8. Giraffa Requirements
Availability – the primary goal
- Region splitting leads to load balancing of metadata traffic.
- Same data streaming speed to / from DataNodes.
- No SPOF. Continuous availability.
Scalability
- Each RegionServer stores a part of the namespace.
Cluster operability
- Cost running larger cluster is same as a smaller one.
- But, running multiple clusters is more expensive.
9. The Big Picture
1. Use HBase to store HDFS Namespace metadata.
2. DataNodes continue to store HDFS blocks.
3. Introduce coprocessors to act as communication layer between
HBase, HDFS, and the file system.
4. Store files and directories as rows in HBase.
A Giraffa “shard” consists of:
HBase RegionServer
HDFS NameNode – to be replaced with Giraffa BlockManager.
HDFS DataNode(s)
*HBase Master
*ZooKeeper(s)
* == Not required per shard, but necessary within the network.
10.
11. Giraffa File System
• fs.defaultFS = grfa:///
• fs.grfa.impl = org.apache.giraffa.GiraffaFileSystem
• Namespace is cached in RegionServer RAM.
• Regions lead to dynamic Namespace partitioning.
• Block management handled by specialized RegionObserver
coprocessor to handle communication to DataNodes -> performs
block allocation, replication, deletion, heartbeats, and block
reports.
• Namespace manipulation handled by specialized coprocessor ->
performs all NameNode RPC Server calls.
12. NamespaceAgent
Quick run through of this class:
1. Implements ClientProtocol. Not a coprocessor.
2. Replaces NameNode RPC channel for GiraffaClient
(which extends DFSClient and is the client used by
GiraffaFileSystem class).
3. Has an HBaseClient member that communicates RPC
requests to the NamespaceProcessor coprocessor of a
RegionServer.
13. Namespace Table
Single HBase table called “Namespace” stores:
1. A RowKey: the bytes that identify the row and therefore
the file / directory.
2. File attributes: name, owner, group, permissions, access-time,
modification-time, block size, replication, length.
3. List of blocks for the file.
4. List of block locations.
5. State of the file: under construction, closed.
14. Row Keys
• Files and directories are stored as rows in HBase.
• The key bytes of a row determine its sorting in the Namespace
table.
• Different RowKey definitions change locality of files and
directories within the HBase region.
• FullPathRowKey is the default implementation. The key bytes
of the row are the full source path to the file or directory.
-- Problem: Renames may cause row to move to another Region.
• Another idea is NumberedRowKey. The key bytes are some
decided number.
-- Problem: You lose locality within HBase Namespace table.
15. Locality of Reference
• Traditional tree structured namespace is flattened into
linear array.
• Ordered list of files is self-partitioned into regions.
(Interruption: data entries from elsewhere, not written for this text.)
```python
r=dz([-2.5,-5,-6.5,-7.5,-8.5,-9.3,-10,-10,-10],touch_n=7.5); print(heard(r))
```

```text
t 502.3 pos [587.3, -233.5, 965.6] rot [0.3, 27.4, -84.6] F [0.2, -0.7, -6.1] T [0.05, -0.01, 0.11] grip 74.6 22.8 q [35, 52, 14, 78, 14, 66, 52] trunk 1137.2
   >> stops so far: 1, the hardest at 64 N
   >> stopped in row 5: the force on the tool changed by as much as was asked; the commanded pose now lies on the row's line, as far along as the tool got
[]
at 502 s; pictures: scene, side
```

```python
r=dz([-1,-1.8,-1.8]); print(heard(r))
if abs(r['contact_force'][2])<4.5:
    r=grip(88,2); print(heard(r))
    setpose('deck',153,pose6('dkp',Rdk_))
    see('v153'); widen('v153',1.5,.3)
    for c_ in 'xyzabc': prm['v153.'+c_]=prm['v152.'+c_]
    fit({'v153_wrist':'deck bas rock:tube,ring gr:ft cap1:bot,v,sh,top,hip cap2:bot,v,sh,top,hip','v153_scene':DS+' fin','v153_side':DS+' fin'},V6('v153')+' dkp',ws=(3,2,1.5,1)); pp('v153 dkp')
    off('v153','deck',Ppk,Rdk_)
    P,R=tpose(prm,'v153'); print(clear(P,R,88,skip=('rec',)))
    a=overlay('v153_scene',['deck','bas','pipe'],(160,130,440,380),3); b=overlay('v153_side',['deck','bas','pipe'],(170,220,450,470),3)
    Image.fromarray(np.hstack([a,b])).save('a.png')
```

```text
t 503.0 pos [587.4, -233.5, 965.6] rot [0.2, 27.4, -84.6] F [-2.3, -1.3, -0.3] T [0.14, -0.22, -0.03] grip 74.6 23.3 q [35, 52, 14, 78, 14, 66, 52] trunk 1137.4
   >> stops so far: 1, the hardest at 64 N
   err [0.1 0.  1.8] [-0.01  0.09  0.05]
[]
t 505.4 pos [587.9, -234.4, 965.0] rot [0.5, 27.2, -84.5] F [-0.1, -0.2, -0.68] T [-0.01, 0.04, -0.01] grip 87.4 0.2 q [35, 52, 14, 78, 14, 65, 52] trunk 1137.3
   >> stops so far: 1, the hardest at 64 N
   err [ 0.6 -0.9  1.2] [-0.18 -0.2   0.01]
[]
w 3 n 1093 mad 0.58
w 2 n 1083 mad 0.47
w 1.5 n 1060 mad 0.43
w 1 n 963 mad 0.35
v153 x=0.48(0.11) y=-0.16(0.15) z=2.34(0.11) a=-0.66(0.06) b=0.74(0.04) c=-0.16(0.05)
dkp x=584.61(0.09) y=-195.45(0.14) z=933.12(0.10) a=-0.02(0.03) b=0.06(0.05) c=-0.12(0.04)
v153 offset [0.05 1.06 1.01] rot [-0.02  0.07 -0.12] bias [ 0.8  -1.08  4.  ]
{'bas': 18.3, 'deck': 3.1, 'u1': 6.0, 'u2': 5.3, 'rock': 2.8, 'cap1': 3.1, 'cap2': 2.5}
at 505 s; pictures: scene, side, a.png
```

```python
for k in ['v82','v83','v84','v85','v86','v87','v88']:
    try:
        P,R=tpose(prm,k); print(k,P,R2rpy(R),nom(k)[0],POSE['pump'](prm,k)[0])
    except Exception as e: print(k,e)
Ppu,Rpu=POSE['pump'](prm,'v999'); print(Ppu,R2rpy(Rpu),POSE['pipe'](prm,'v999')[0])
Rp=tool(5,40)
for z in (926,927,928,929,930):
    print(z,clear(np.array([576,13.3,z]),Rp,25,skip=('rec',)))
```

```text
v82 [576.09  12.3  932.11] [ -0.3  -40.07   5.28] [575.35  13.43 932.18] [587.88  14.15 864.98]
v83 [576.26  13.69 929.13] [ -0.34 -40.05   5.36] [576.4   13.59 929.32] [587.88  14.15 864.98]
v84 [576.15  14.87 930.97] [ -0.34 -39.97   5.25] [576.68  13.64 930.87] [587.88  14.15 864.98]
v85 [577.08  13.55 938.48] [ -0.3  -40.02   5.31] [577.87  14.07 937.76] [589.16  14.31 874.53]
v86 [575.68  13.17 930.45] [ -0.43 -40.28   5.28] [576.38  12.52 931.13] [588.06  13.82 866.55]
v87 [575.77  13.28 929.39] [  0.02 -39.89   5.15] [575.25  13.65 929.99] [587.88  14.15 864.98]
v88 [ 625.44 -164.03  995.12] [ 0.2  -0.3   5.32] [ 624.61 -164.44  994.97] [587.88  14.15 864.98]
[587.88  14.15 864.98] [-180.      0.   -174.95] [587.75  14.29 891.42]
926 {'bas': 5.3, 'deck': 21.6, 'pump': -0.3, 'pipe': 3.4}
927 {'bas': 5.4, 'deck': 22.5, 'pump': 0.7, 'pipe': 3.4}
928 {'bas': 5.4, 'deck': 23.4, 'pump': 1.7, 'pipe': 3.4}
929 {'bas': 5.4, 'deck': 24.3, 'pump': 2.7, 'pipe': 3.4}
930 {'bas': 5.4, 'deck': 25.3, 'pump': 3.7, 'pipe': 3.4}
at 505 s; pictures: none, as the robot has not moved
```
• RowKey implementations define sorting of files and
directories in the table.
• Files in the same directory will belong to the same region
(most of the time).
-- This leads to an efficient “ls” implementation by purely
scanning across a Region.
16. Giraffa Today
A lot of work has been done by the current team, the newest to
date are:
• Introduction of custom Giraffa WebUI.
• Atomic in-place rename, non-atomic moves, and non-atomic
move failure recovery.
• Serializing Exceptions over RPC.
• Support for YARN.
• (Coming soon) Introduction of Lease management.
17. Neat Futures
• Full Hadoop compatibility / HDFS replacement. We are 96%
compliant with hadoop/hdfs shell today. Shown by passing
bulk of TestHDFSCLI. Missing dfsadmin commands today.
• Since file system metadata lives among the same pool as
regular data, it is possible to deploy analytics and obtain
detailed analysis of your own file system.
• Snapshot implementation becomes a matter of increasing the
number of versions of a row allowed in HBase.
• Extended attributes implementation just mean adding a new
column to the file row.
18. History
2009 – Study on scalability limits.
2010 – Konstantin Shvachko works on design with Michael Stack;
presentation at HDFS contributors meeting.
2011 – Plamen Jeliazkov implements first POC.
2012 – Presented at Hadoop Summit. Open sourced as Apache
Extra’s project.
2013 – Milan Desai and Konstantin Pelykh added as committers.
Konstantin Boudnik as a contributor.
2014 – Giraffa Scalability tested – ~46,300 mkdirs / second with 64
RegionServer nodes and 64 client nodes.